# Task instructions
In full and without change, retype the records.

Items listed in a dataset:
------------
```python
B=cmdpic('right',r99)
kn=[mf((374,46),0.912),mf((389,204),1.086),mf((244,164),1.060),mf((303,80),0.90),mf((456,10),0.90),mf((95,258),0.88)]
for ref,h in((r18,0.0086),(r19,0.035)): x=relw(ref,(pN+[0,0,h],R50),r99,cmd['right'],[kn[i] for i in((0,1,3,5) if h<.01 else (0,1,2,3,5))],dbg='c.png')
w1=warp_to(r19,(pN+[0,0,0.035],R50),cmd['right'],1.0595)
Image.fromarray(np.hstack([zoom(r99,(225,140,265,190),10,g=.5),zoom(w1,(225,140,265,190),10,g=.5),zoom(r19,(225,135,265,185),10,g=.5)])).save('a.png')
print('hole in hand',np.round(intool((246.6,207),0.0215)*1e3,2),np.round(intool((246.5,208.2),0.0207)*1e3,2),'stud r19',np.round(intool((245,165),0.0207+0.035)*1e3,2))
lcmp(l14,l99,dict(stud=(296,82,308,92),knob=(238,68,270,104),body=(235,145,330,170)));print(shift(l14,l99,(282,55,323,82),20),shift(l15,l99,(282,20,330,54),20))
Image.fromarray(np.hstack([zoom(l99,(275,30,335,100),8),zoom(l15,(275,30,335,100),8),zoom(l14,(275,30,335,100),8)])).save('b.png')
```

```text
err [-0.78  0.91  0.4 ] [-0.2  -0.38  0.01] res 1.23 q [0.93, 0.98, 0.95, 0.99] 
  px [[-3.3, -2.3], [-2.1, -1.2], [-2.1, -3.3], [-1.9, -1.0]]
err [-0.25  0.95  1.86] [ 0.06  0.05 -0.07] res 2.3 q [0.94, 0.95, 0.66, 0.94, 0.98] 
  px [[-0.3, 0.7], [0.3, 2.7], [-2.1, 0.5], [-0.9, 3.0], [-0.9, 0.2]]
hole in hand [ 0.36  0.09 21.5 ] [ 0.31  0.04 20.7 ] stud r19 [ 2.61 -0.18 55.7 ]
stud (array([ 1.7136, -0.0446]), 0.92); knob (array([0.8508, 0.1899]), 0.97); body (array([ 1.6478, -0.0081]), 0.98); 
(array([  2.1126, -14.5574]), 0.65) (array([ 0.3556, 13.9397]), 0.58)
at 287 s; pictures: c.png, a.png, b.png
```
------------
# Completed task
```python
B=cmdpic('right',r99)
kn=[mf((374,46),0.912),mf((389,204),1.086),mf((244,164),1.060),mf((303,80),0.90),mf((456,10),0.90),mf((95,258),0.88)]
for ref,h in((r18,0.0086),(r19,0.035)): x=relw(ref,(pN+[0,0,h],R50),r99,cmd['right'],[kn[i] for i in((0,1,3,5) if h<.01 else (0,1,2,3,5))],dbg='c.png')
w1=warp_to(r19,(pN+[0,0,0.035],R50),cmd['right'],1.0595)
Image.fromarray(np.hstack([zoom(r99,(225,140,265,190),10,g=.5),zoom(w1,(225,140,265,190),10,g=.5),zoom(r19,(225,135,265,185),10,g=.5)])).save('a.png')
print('hole in hand',np.round(intool((246.6,207),0.0215)*1e3,2),np.round(intool((246.5,208.2),0.0207)*1e3,2),'stud r19',np.round(intool((245,165),0.0207+0.035)*1e3,2))
lcmp(l14,l99,dict(stud=(296,82,308,92),knob=(238,68,270,104),body=(235,145,330,170)));print(shift(l14,l99,(282,55,323,82),20),shift(l15,l99,(282,20,330,54),20))
Image.fromarray(np.hstack([zoom(l99,(275,30,335,100),8),zoom(l15,(275,30,335,100),8),zoom(l14,(275,30,335,100),8)])).save('b.png')
```

```text
err [-0.78  0.91  0.4 ] [-0.2  -0.38  0.01] res 1.23 q [0.93, 0.98, 0.95, 0.99] 
  px [[-3.3, -2.3], [-2.1, -1.2], [-2.1, -3.3], [-1.9, -1.0]]
err [-0.25  0.95  1.86] [ 0.06  0.05 -0.07] res 2.3 q [0.94, 0.95, 0.66, 0.94, 0.98] 
  px [[-0.3, 0.7], [0.3, 2.7], [-2.1, 0.5], [-0.9, 3.0], [-0.9, 0.2]]
hole in hand [ 0.36  0.09 21.5 ] [ 0.31  0.04 20.7 ] stud r19 [ 2.61 -0.18 55.7 ]
stud (array([ 1.7136, -0.0446]), 0.92); knob (array([0.8508, 0.1899]), 0.97); body (array([ 1.6478, -0.0081]), 0.98); 
(array([  2.1126, -14.5574]), 0.65) (array([ 0.3556, 13.9397]), 0.58)
at 287 s; pictures: c.png, a.png, b.png
```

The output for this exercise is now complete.